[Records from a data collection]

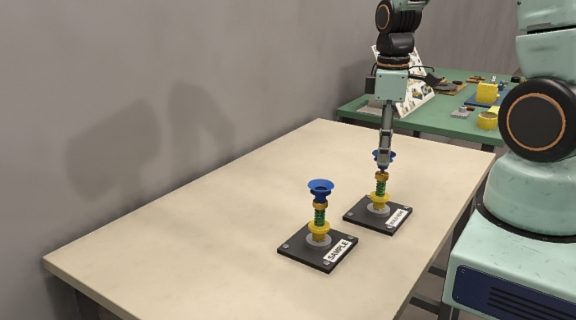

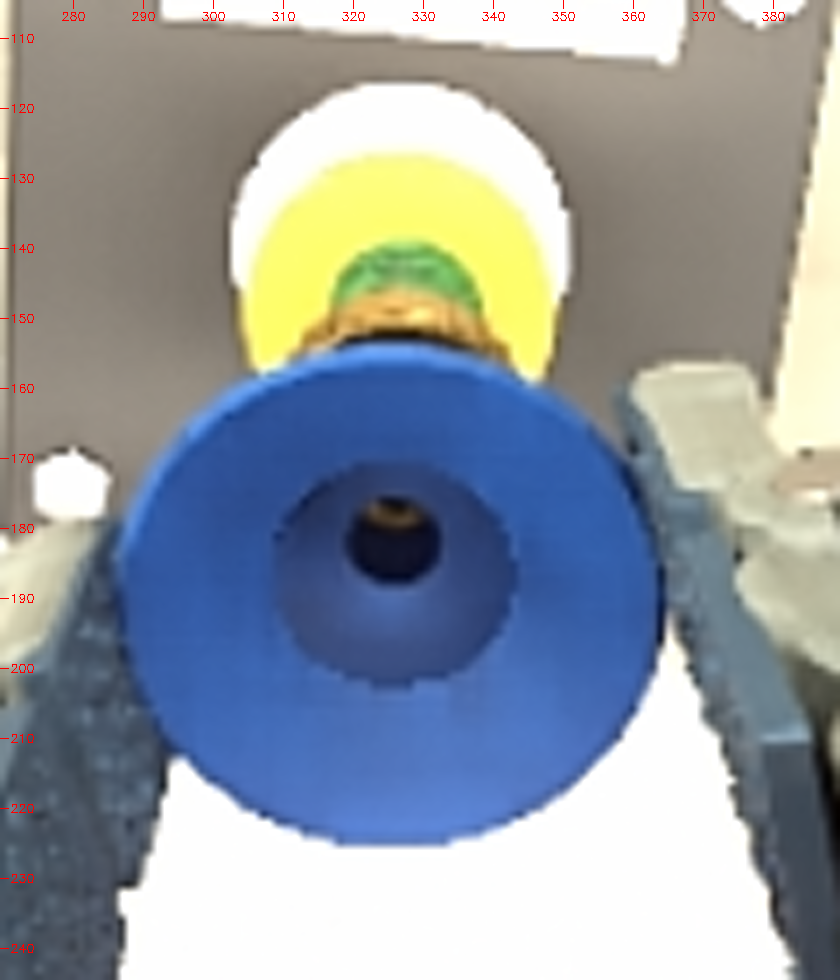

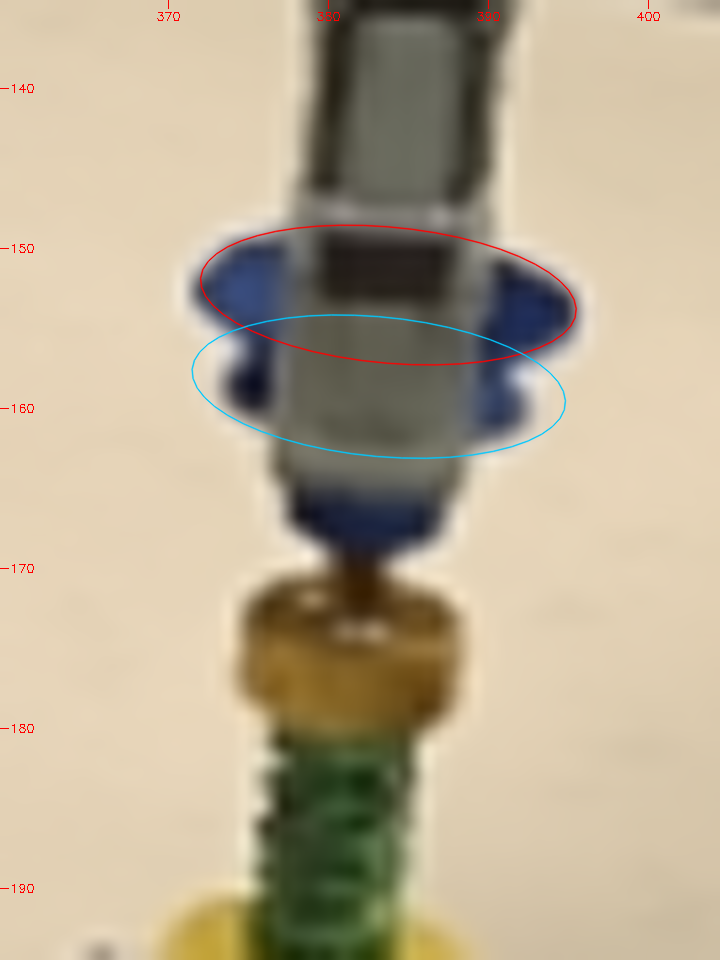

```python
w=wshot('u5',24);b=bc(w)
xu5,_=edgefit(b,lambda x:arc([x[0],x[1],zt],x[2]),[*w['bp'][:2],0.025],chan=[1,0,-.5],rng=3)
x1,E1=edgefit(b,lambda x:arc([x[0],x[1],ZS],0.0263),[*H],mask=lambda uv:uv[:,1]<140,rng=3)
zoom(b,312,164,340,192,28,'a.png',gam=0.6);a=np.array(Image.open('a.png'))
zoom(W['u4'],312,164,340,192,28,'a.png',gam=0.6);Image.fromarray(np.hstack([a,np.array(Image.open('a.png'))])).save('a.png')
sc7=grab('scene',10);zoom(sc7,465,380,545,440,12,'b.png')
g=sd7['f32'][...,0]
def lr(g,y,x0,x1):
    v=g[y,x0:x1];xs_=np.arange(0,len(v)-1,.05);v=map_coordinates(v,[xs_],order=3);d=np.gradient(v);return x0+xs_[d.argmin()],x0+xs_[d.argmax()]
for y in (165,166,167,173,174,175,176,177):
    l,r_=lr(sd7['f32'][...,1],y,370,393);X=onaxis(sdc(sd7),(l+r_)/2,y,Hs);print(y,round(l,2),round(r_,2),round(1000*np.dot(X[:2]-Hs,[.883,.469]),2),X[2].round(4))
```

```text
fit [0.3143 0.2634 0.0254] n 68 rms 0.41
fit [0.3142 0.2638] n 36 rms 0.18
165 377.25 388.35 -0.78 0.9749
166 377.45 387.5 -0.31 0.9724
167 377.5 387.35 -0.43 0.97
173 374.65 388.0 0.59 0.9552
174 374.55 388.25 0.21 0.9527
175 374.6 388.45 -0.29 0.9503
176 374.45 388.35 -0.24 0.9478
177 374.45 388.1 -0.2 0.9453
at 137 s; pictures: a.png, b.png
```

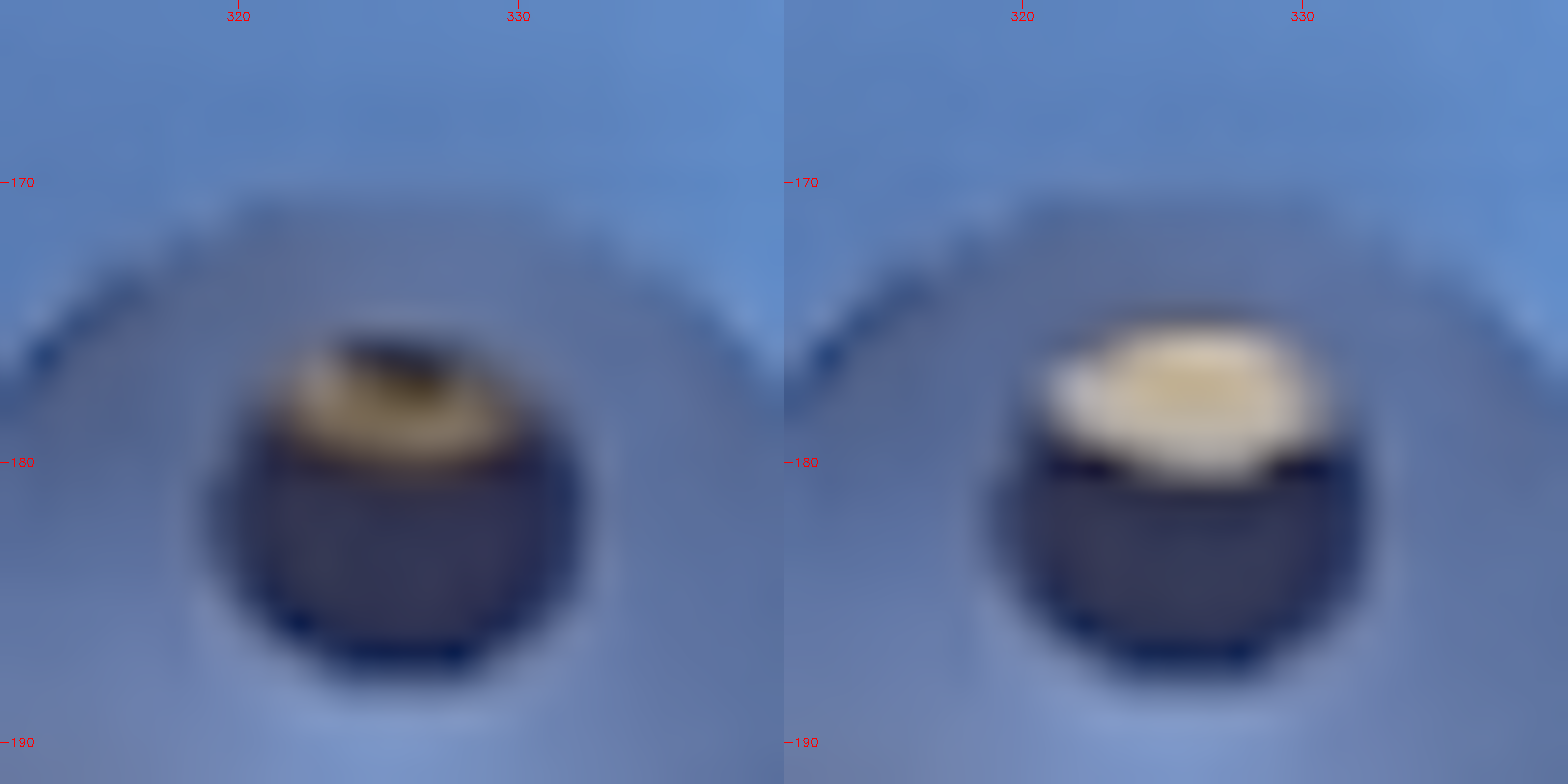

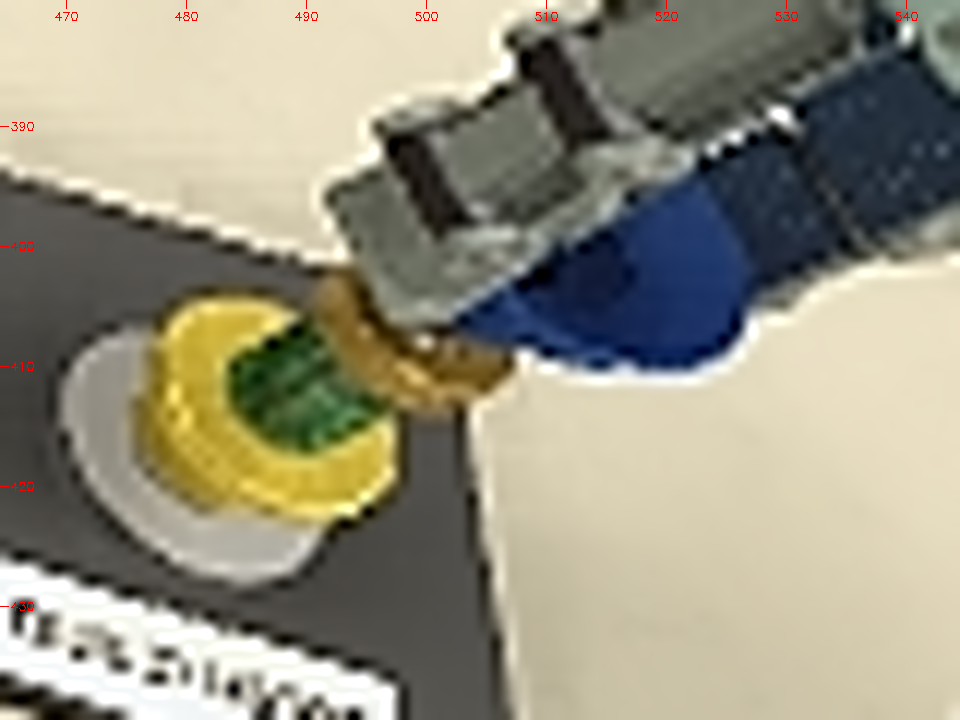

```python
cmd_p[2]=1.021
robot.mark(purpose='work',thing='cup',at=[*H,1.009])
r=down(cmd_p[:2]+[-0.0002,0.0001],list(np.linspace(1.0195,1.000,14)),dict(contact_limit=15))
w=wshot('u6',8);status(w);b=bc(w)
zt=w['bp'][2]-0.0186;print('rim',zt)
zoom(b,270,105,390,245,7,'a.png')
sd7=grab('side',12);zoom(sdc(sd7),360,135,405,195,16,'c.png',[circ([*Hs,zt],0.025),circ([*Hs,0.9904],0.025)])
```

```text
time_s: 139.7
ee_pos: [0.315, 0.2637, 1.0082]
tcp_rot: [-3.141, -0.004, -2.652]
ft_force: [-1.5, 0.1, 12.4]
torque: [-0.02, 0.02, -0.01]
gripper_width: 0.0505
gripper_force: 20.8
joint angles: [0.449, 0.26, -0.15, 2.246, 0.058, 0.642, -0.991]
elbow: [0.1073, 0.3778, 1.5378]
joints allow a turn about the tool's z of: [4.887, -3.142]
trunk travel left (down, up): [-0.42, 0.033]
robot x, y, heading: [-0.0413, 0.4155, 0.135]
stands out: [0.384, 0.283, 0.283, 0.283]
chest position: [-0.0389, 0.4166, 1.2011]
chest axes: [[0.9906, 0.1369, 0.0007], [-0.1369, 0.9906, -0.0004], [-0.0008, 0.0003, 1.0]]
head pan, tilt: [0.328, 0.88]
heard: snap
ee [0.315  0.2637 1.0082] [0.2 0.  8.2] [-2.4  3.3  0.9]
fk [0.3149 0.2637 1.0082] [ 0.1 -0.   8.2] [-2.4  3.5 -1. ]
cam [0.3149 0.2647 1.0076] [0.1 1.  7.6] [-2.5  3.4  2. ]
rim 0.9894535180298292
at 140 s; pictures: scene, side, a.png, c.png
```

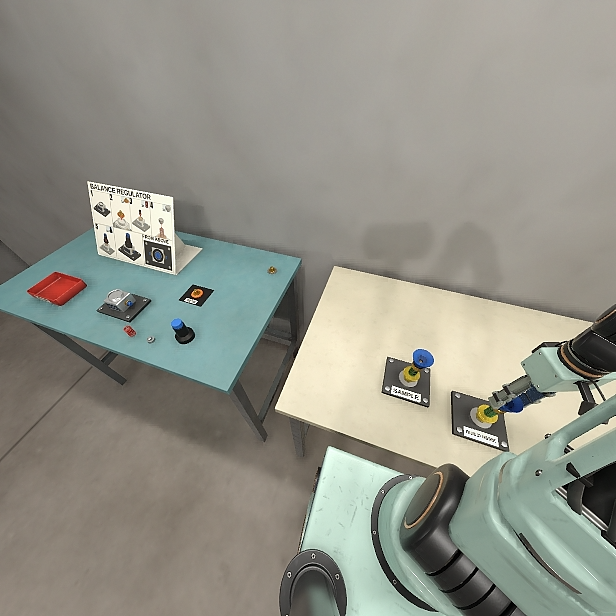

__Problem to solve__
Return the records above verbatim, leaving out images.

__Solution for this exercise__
```python
w=wshot('u5',24);b=bc(w)
xu5,_=edgefit(b,lambda x:arc([x[0],x[1],zt],x[2]),[*w['bp'][:2],0.025],chan=[1,0,-.5],rng=3)
x1,E1=edgefit(b,lambda x:arc([x[0],x[1],ZS],0.0263),[*H],mask=lambda uv:uv[:,1]<140,rng=3)
zoom(b,312,164,340,192,28,'a.png',gam=0.6);a=np.array(Image.open('a.png'))
zoom(W['u4'],312,164,340,192,28,'a.png',gam=0.6);Image.fromarray(np.hstack([a,np.array(Image.open('a.png'))])).save('a.png')
sc7=grab('scene',10);zoom(sc7,465,380,545,440,12,'b.png')
g=sd7['f32'][...,0]
def lr(g,y,x0,x1):
    v=g[y,x0:x1];xs_=np.arange(0,len(v)-1,.05);v=map_coordinates(v,[xs_],order=3);d=np.gradient(v);return x0+xs_[d.argmin()],x0+xs_[d.argmax()]
for y in (165,166,167,173,174,175,176,177):
    l,r_=lr(sd7['f32'][...,1],y,370,393);X=onaxis(sdc(sd7),(l+r_)/2,y,Hs);print(y,round(l,2),round(r_,2),round(1000*np.dot(X[:2]-Hs,[.883,.469]),2),X[2].round(4))
```

```text
fit [0.3143 0.2634 0.0254] n 68 rms 0.41
fit [0.3142 0.2638] n 36 rms 0.18
165 377.25 388.35 -0.78 0.9749
166 377.45 387.5 -0.31 0.9724
167 377.5 387.35 -0.43 0.97
173 374.65 388.0 0.59 0.9552
174 374.55 388.25 0.21 0.9527
175 374.6 388.45 -0.29 0.9503
176 374.45 388.35 -0.24 0.9478
177 374.45 388.1 -0.2 0.9453
at 137 s; pictures: a.png, b.png
```



```python
cmd_p[2]=1.021
robot.mark(purpose='work',thing='cup',at=[*H,1.009])
r=down(cmd_p[:2]+[-0.0002,0.0001],list(np.linspace(1.0195,1.000,14)),dict(contact_limit=15))
w=wshot('u6',8);status(w);b=bc(w)
zt=w['bp'][2]-0.0186;print('rim',zt)
zoom(b,270,105,390,245,7,'a.png')
sd7=grab('side',12);zoom(sdc(sd7),360,135,405,195,16,'c.png',[circ([*Hs,zt],0.025),circ([*Hs,0.9904],0.025)])
```

```text
time_s: 139.7
ee_pos: [0.315, 0.2637, 1.0082]
tcp_rot: [-3.141, -0.004, -2.652]
ft_force: [-1.5, 0.1, 12.4]
torque: [-0.02, 0.02, -0.01]
gripper_width: 0.0505
gripper_force: 20.8
joint angles: [0.449, 0.26, -0.15, 2.246, 0.058, 0.642, -0.991]
elbow: [0.1073, 0.3778, 1.5378]
joints allow a turn about the tool's z of: [4.887, -3.142]
trunk travel left (down, up): [-0.42, 0.033]
robot x, y, heading: [-0.0413, 0.4155, 0.135]
stands out: [0.384, 0.283, 0.283, 0.283]
chest position: [-0.0389, 0.4166, 1.2011]
chest axes: [[0.9906, 0.1369, 0.0007], [-0.1369, 0.9906, -0.0004], [-0.0008, 0.0003, 1.0]]
head pan, tilt: [0.328, 0.88]
heard: snap
ee [0.315  0.2637 1.0082] [0.2 0.  8.2] [-2.4  3.3  0.9]
fk [0.3149 0.2637 1.0082] [ 0.1 -0.   8.2] [-2.4  3.5 -1. ]
cam [0.3149 0.2647 1.0076] [0.1 1.  7.6] [-2.5  3.4  2. ]
rim 0.9894535180298292
at 140 s; pictures: scene, side, a.png, c.png
```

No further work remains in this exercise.